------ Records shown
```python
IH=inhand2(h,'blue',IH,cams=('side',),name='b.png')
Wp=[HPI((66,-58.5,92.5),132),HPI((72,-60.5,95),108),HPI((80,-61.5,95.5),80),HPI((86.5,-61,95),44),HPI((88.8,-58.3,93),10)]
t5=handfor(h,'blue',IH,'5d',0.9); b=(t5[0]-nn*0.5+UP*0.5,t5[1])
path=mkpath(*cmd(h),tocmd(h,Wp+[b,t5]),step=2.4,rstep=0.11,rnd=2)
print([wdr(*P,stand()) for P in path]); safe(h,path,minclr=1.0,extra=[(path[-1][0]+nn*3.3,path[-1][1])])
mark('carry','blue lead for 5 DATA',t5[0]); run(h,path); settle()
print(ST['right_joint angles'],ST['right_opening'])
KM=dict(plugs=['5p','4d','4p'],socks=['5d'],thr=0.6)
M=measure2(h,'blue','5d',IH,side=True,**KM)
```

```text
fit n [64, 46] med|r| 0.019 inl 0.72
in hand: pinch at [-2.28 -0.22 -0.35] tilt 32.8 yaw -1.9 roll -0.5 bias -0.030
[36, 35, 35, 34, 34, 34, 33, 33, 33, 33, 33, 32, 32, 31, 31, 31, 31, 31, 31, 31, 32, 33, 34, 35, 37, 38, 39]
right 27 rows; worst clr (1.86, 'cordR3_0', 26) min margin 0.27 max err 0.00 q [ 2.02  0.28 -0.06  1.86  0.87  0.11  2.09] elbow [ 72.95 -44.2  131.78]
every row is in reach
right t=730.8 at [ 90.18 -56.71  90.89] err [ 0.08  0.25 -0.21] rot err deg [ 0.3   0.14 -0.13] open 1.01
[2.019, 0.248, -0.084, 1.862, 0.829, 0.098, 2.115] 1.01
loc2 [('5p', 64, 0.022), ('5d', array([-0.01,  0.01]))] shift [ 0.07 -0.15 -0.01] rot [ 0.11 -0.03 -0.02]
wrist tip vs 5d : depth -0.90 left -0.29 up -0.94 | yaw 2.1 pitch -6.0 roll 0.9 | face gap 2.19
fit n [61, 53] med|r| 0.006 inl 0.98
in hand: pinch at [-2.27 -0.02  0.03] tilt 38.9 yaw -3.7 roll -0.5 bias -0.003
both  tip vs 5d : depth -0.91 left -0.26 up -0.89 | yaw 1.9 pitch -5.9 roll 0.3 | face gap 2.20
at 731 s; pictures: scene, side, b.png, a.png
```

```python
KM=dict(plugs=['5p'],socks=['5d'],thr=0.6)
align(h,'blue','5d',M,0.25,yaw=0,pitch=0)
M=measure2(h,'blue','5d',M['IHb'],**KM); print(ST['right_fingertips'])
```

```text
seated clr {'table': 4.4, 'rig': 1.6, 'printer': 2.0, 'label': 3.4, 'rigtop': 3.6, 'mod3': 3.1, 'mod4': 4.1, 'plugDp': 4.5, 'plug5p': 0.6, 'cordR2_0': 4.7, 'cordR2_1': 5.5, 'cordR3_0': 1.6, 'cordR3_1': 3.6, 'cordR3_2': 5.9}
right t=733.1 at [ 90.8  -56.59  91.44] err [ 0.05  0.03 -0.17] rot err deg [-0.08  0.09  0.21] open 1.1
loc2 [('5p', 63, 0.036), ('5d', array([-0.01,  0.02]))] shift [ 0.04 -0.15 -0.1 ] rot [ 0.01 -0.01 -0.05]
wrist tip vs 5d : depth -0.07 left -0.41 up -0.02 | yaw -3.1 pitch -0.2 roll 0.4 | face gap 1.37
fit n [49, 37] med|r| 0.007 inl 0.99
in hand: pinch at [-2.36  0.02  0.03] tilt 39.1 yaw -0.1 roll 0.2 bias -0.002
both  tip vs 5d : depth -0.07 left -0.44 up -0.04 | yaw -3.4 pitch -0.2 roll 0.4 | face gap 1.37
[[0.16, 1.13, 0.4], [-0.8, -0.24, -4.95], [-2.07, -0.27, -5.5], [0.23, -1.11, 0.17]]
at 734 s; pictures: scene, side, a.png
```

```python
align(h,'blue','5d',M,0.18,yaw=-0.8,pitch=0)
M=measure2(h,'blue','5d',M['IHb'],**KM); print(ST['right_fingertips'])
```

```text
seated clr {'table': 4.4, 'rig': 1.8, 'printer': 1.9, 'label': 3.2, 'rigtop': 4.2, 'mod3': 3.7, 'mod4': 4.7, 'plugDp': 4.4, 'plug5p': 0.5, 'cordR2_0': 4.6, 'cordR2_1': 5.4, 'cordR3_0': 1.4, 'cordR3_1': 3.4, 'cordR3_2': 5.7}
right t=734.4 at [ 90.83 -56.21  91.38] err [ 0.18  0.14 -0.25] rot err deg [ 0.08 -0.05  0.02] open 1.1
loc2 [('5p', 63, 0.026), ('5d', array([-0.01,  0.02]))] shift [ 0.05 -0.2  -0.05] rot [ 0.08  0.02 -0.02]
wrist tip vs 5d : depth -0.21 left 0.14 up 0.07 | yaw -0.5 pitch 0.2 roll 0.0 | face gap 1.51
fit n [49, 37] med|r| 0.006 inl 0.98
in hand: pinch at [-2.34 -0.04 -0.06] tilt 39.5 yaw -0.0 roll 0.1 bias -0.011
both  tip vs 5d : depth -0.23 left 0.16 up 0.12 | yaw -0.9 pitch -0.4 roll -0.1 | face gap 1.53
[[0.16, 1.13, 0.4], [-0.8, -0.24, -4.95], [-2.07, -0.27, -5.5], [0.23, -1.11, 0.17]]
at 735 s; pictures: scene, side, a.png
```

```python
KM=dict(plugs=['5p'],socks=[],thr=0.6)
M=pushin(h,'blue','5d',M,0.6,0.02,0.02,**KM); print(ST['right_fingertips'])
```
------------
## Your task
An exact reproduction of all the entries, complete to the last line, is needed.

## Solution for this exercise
```python
IH=inhand2(h,'blue',IH,cams=('side',),name='b.png')
Wp=[HPI((66,-58.5,92.5),132),HPI((72,-60.5,95),108),HPI((80,-61.5,95.5),80),HPI((86.5,-61,95),44),HPI((88.8,-58.3,93),10)]
t5=handfor(h,'blue',IH,'5d',0.9); b=(t5[0]-nn*0.5+UP*0.5,t5[1])
path=mkpath(*cmd(h),tocmd(h,Wp+[b,t5]),step=2.4,rstep=0.11,rnd=2)
print([wdr(*P,stand()) for P in path]); safe(h,path,minclr=1.0,extra=[(path[-1][0]+nn*3.3,path[-1][1])])
mark('carry','blue lead for 5 DATA',t5[0]); run(h,path); settle()
print(ST['right_joint angles'],ST['right_opening'])
KM=dict(plugs=['5p','4d','4p'],socks=['5d'],thr=0.6)
M=measure2(h,'blue','5d',IH,side=True,**KM)
```

```text
fit n [64, 46] med|r| 0.019 inl 0.72
in hand: pinch at [-2.28 -0.22 -0.35] tilt 32.8 yaw -1.9 roll -0.5 bias -0.030
[36, 35, 35, 34, 34, 34, 33, 33, 33, 33, 33, 32, 32, 31, 31, 31, 31, 31, 31, 31, 32, 33, 34, 35, 37, 38, 39]
right 27 rows; worst clr (1.86, 'cordR3_0', 26) min margin 0.27 max err 0.00 q [ 2.02  0.28 -0.06  1.86  0.87  0.11  2.09] elbow [ 72.95 -44.2  131.78]
every row is in reach
right t=730.8 at [ 90.18 -56.71  90.89] err [ 0.08  0.25 -0.21] rot err deg [ 0.3   0.14 -0.13] open 1.01
[2.019, 0.248, -0.084, 1.862, 0.829, 0.098, 2.115] 1.01
loc2 [('5p', 64, 0.022), ('5d', array([-0.01,  0.01]))] shift [ 0.07 -0.15 -0.01] rot [ 0.11 -0.03 -0.02]
wrist tip vs 5d : depth -0.90 left -0.29 up -0.94 | yaw 2.1 pitch -6.0 roll 0.9 | face gap 2.19
fit n [61, 53] med|r| 0.006 inl 0.98
in hand: pinch at [-2.27 -0.02  0.03] tilt 38.9 yaw -3.7 roll -0.5 bias -0.003
both  tip vs 5d : depth -0.91 left -0.26 up -0.89 | yaw 1.9 pitch -5.9 roll 0.3 | face gap 2.20
at 731 s; pictures: scene, side, b.png, a.png
```

```python
KM=dict(plugs=['5p'],socks=['5d'],thr=0.6)
align(h,'blue','5d',M,0.25,yaw=0,pitch=0)
M=measure2(h,'blue','5d',M['IHb'],**KM); print(ST['right_fingertips'])
```

```text
seated clr {'table': 4.4, 'rig': 1.6, 'printer': 2.0, 'label': 3.4, 'rigtop': 3.6, 'mod3': 3.1, 'mod4': 4.1, 'plugDp': 4.5, 'plug5p': 0.6, 'cordR2_0': 4.7, 'cordR2_1': 5.5, 'cordR3_0': 1.6, 'cordR3_1': 3.6, 'cordR3_2': 5.9}
right t=733.1 at [ 90.8  -56.59  91.44] err [ 0.05  0.03 -0.17] rot err deg [-0.08  0.09  0.21] open 1.1
loc2 [('5p', 63, 0.036), ('5d', array([-0.01,  0.02]))] shift [ 0.04 -0.15 -0.1 ] rot [ 0.01 -0.01 -0.05]
wrist tip vs 5d : depth -0.07 left -0.41 up -0.02 | yaw -3.1 pitch -0.2 roll 0.4 | face gap 1.37
fit n [49, 37] med|r| 0.007 inl 0.99
in hand: pinch at [-2.36  0.02  0.03] tilt 39.1 yaw -0.1 roll 0.2 bias -0.002
both  tip vs 5d : depth -0.07 left -0.44 up -0.04 | yaw -3.4 pitch -0.2 roll 0.4 | face gap 1.37
[[0.16, 1.13, 0.4], [-0.8, -0.24, -4.95], [-2.07, -0.27, -5.5], [0.23, -1.11, 0.17]]
at 734 s; pictures: scene, side, a.png
```

```python
align(h,'blue','5d',M,0.18,yaw=-0.8,pitch=0)
M=measure2(h,'blue','5d',M['IHb'],**KM); print(ST['right_fingertips'])
```

```text
seated clr {'table': 4.4, 'rig': 1.8, 'printer': 1.9, 'label': 3.2, 'rigtop': 4.2, 'mod3': 3.7, 'mod4': 4.7, 'plugDp': 4.4, 'plug5p': 0.5, 'cordR2_0': 4.6, 'cordR2_1': 5.4, 'cordR3_0': 1.4, 'cordR3_1': 3.4, 'cordR3_2': 5.7}
right t=734.4 at [ 90.83 -56.21  91.38] err [ 0.18  0.14 -0.25] rot err deg [ 0.08 -0.05  0.02] open 1.1
loc2 [('5p', 63, 0.026), ('5d', array([-0.01,  0.02]))] shift [ 0.05 -0.2  -0.05] rot [ 0.08  0.02 -0.02]
wrist tip vs 5d : depth -0.21 left 0.14 up 0.07 | yaw -0.5 pitch 0.2 roll 0.0 | face gap 1.51
fit n [49, 37] med|r| 0.006 inl 0.98
in hand: pinch at [-2.34 -0.04 -0.06] tilt 39.5 yaw -0.0 roll 0.1 bias -0.011
both  tip vs 5d : depth -0.23 left 0.16 up 0.12 | yaw -0.9 pitch -0.4 roll -0.1 | face gap 1.53
[[0.16, 1.13, 0.4], [-0.8, -0.24, -4.95], [-2.07, -0.27, -5.5], [0.23, -1.11, 0.17]]
at 735 s; pictures: scene, side, a.png
```

```python
KM=dict(plugs=['5p'],socks=[],thr=0.6)
M=pushin(h,'blue','5d',M,0.6,0.02,0.02,**KM); print(ST['right_fingertips'])
```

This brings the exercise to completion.